•13

443 71 11
                                    

Yüzünde bir ıslaklık ve bağırış sesleri ile gözlerini aralarken tüm üyelerin başına toplanmış şekilde ona doğru konuştuğunu fark etti. Çoğunun yüzünde büyük bir gülümseme bulunurken gencin bakışları hala yanağını yalamaya devam eden minik bedene kaydı. Uyanır uyanmaz Lena'nın hemen dibinde bulunan şirin yüzüyle karşılaşmak prensi de gülümsetti.

"Günaydın! Bugün alanımıza kabul ediliş günün!"

Diğerlerine kıyasla daha yüksek çıkan Felix'in sesi nedeniyle karmaşanın sebebini öğrenmişti Seungmin. Yavaşça üzerindeki miniği dilkatlice tutarak doğruldu ve gözlerini ovalayarak sağlanan sessizlik sonrası konuştu.

"Zaten kabul edilmemiş miydim?"

Onun bu uykulu sesiyle sorduğu soruya en heyecanlıları olan omega hızlıca yanıt verdi. "Evet ama ellinci güne kadar tam olarak üyemiz sayılmıyorsun. Çünkü gelip de dayanamayarak giden çok fazla kişi oldu, biz de bu yüzden elli gün boyunca büyük sorunlar yaşamadan bizimle yaşayabilen kişileri kabul ediyoruz!"

Aldığı cevap mantıklı geldiği için başıyla onaylayarak sessiz kalırken Felix yeniden atıldı. "Hadi! Şimdi kahvaltı vakti! Elini yüzünü yıkayıp gel!"
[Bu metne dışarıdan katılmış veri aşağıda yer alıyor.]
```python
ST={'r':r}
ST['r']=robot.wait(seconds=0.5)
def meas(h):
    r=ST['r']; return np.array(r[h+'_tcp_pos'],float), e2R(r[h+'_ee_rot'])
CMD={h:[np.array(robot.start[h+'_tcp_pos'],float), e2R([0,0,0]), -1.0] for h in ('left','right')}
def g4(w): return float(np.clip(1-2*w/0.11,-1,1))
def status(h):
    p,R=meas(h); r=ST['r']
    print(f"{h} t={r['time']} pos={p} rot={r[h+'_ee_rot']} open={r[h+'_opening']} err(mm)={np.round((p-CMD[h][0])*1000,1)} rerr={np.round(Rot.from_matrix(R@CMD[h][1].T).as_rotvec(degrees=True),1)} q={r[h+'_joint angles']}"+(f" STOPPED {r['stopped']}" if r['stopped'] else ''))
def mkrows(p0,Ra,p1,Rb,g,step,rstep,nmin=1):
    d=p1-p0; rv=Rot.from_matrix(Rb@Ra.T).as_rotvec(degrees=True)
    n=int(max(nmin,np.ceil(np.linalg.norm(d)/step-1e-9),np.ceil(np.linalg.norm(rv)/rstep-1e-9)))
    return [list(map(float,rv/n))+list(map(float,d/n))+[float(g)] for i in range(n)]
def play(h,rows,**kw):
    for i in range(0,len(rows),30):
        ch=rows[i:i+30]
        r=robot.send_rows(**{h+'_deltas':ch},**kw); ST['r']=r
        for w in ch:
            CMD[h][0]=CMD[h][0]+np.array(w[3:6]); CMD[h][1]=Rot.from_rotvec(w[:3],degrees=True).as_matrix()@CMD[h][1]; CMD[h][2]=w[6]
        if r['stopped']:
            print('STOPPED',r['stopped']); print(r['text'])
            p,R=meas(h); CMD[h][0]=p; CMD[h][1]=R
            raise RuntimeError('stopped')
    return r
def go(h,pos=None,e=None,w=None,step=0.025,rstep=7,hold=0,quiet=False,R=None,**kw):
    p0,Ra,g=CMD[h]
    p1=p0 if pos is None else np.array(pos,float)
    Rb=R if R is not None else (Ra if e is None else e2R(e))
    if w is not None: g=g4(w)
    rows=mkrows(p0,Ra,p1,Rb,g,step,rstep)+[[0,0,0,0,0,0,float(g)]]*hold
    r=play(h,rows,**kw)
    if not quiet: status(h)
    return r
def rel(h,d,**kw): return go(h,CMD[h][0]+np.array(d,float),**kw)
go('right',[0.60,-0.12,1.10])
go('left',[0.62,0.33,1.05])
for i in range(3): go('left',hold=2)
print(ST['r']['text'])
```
Alfa olan kucağındaki bebeği kendi kollarına alarak prensin işini yapması için olanak sağladı. Aynı zamanda diğer üyeler de odadan ayrılırken Seungmin ayağa kalkarak kalan son üyeye baktı.

"Ne oldu Hyunjin?"

Elleri arkasında duran beden lavaboya adımlayan gencin arkasından ilerlerken sorusuna yanıt vermemeyi tercih etti. Seungmin yüzünü yıkarken de onun yeni uyanmış olsa da zarif ve güzel görünen suratını inceledi. Prens havluyla kurulandıktan sonra tertemiz yüzü eşliğinde gözlerini onu izleyen vampire çevirdi. Aralarında kısa süreli bir bakışma geçerken Hyunjin hatırladığı şey ile arkasında sakladığı papatyalardan oluşan tacı öne çıkardı.

"Ah, az kalsın unutuyordum."

Gence biraz yaklaşıp dikkatlice elindekini koyu kahve tutamlara yerleştirdi. Geri çekilip kontrol ettiğinde ise prensin olağanüstü görüntüsü karşısında yalnızca hayranlık duyarak birkaç kelime mırıldanabildi.

"Çok... Çok güzel."

Seungmin aldığı iltifata gülümseyip diğerini ne kadar etkilediğini farketmezken küçük bir teşekkür mırıldandı. O dışarı adımlayıp mutfağa doğru ilerlerlerken arkasında bıraktığı bulanık düşüncelere sahip bedenden habersizdi. Her bir hareketi ile bile vampirin oldukça dikkatini çektiğinin farkında değildi ve Hyunjin de bu büyülü genci incelemekten kendini alamıyordu.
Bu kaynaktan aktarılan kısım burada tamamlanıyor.